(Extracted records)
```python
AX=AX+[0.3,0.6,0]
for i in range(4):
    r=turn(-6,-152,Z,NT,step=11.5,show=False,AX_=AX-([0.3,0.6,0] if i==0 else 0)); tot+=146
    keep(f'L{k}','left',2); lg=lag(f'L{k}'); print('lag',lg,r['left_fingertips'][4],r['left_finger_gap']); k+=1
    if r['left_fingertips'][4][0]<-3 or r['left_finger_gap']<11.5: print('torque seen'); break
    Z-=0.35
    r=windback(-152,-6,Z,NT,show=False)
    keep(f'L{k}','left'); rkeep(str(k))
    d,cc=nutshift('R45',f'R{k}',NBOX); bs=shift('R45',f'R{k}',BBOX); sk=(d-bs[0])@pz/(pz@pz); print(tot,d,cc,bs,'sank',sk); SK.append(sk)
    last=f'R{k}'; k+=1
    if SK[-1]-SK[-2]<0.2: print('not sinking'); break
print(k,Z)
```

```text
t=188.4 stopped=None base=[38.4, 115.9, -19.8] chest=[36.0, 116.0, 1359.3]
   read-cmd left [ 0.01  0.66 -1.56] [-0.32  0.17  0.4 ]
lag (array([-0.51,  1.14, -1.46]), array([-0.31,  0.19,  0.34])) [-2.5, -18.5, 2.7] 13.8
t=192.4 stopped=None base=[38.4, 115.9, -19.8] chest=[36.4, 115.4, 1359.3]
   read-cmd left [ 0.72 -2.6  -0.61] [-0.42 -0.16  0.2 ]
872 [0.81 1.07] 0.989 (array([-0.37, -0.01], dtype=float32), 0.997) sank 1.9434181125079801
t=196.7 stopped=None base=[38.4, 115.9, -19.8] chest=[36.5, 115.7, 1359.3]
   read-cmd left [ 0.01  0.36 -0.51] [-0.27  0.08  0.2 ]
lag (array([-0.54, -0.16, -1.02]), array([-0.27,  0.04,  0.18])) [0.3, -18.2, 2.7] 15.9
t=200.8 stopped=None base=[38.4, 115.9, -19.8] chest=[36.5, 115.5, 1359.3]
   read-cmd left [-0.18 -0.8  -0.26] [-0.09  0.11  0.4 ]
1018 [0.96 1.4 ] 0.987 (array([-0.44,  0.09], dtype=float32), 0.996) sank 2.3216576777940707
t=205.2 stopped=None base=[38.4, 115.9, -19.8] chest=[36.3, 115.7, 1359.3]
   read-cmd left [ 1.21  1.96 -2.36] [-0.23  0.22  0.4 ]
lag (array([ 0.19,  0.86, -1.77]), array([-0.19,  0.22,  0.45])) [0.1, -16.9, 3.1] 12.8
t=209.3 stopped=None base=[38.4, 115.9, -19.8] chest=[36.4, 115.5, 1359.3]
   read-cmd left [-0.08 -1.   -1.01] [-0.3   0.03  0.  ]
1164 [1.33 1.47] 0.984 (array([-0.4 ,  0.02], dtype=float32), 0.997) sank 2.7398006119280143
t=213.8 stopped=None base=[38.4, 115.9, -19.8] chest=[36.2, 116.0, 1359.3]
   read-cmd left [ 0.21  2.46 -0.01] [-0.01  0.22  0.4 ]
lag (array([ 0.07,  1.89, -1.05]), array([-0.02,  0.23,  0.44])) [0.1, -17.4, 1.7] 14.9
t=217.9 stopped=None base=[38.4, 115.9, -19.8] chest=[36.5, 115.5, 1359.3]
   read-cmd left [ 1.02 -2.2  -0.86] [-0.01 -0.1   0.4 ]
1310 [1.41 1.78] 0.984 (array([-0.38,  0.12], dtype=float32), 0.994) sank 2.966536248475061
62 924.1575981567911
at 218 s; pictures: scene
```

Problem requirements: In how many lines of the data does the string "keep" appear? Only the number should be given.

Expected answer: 2